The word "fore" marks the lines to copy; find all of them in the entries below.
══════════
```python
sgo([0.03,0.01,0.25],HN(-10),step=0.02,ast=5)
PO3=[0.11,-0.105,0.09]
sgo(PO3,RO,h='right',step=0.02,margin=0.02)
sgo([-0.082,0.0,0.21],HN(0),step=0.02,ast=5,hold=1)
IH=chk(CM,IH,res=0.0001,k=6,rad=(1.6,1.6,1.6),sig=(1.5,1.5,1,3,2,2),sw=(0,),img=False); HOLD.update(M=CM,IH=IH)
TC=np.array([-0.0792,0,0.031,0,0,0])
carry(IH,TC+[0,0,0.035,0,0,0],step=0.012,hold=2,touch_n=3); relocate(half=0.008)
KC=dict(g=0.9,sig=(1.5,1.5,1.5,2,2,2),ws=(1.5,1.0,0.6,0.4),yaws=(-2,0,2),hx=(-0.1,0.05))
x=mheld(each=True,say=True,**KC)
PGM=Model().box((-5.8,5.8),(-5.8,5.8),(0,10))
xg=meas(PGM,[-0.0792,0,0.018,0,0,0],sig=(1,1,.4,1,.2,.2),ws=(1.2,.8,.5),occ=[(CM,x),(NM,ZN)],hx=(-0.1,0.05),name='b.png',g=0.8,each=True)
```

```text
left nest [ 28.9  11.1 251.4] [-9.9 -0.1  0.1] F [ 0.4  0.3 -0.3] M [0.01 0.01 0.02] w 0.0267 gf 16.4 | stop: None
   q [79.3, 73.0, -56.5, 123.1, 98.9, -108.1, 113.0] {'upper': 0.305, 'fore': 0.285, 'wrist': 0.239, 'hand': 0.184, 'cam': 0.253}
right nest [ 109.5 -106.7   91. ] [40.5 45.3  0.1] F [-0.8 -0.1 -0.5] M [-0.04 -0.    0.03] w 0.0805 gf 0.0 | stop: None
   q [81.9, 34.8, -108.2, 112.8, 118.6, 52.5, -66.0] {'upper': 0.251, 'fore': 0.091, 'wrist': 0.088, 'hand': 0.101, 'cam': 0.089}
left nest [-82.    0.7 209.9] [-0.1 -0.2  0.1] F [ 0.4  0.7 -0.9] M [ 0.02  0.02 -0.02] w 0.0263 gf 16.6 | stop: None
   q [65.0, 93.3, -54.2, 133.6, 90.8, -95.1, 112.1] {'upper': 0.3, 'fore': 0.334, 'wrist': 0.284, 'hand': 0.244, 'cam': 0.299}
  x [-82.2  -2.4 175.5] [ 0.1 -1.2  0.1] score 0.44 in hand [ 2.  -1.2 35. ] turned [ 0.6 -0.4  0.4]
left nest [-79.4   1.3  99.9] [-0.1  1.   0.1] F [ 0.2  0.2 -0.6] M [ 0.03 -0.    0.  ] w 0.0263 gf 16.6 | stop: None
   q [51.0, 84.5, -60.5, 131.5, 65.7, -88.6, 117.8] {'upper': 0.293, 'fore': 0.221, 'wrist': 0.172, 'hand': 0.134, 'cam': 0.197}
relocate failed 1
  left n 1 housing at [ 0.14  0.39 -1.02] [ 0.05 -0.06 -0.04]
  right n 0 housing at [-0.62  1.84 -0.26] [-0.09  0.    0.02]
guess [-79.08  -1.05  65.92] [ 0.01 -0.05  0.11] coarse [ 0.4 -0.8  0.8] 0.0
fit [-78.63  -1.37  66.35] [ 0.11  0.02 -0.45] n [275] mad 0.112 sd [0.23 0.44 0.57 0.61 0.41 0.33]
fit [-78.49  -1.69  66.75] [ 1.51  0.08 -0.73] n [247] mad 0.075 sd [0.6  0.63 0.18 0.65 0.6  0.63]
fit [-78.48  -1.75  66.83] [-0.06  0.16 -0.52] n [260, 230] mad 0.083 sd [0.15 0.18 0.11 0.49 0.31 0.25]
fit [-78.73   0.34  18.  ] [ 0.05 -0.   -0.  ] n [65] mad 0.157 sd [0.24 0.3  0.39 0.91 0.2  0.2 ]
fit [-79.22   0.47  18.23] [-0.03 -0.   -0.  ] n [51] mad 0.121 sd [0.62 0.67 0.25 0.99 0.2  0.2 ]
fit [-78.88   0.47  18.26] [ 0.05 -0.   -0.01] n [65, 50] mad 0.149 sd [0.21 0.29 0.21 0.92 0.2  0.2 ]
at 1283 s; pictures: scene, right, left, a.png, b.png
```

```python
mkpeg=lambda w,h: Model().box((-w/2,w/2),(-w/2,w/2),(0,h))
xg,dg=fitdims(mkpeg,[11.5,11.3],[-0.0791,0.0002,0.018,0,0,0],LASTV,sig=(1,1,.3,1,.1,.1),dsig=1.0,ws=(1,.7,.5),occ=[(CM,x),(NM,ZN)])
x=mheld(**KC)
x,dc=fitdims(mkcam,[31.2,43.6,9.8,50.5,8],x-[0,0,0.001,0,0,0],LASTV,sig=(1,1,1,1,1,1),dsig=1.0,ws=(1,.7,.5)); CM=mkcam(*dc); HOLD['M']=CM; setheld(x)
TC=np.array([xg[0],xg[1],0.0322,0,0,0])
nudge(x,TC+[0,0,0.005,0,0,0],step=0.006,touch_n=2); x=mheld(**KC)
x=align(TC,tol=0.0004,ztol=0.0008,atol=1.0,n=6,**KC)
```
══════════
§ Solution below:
   q [79.3, 73.0, -56.5, 123.1, 98.9, -108.1, 113.0] {'upper': 0.305, 'fore': 0.285, 'wrist': 0.239, 'hand': 0.184, 'cam': 0.253}
   q [81.9, 34.8, -108.2, 112.8, 118.6, 52.5, -66.0] {'upper': 0.251, 'fore': 0.091, 'wrist': 0.088, 'hand': 0.101, 'cam': 0.089}
   q [65.0, 93.3, -54.2, 133.6, 90.8, -95.1, 112.1] {'upper': 0.3, 'fore': 0.334, 'wrist': 0.284, 'hand': 0.244, 'cam': 0.299}
   q [51.0, 84.5, -60.5, 131.5, 65.7, -88.6, 117.8] {'upper': 0.293, 'fore': 0.221, 'wrist': 0.172, 'hand': 0.134, 'cam': 0.197}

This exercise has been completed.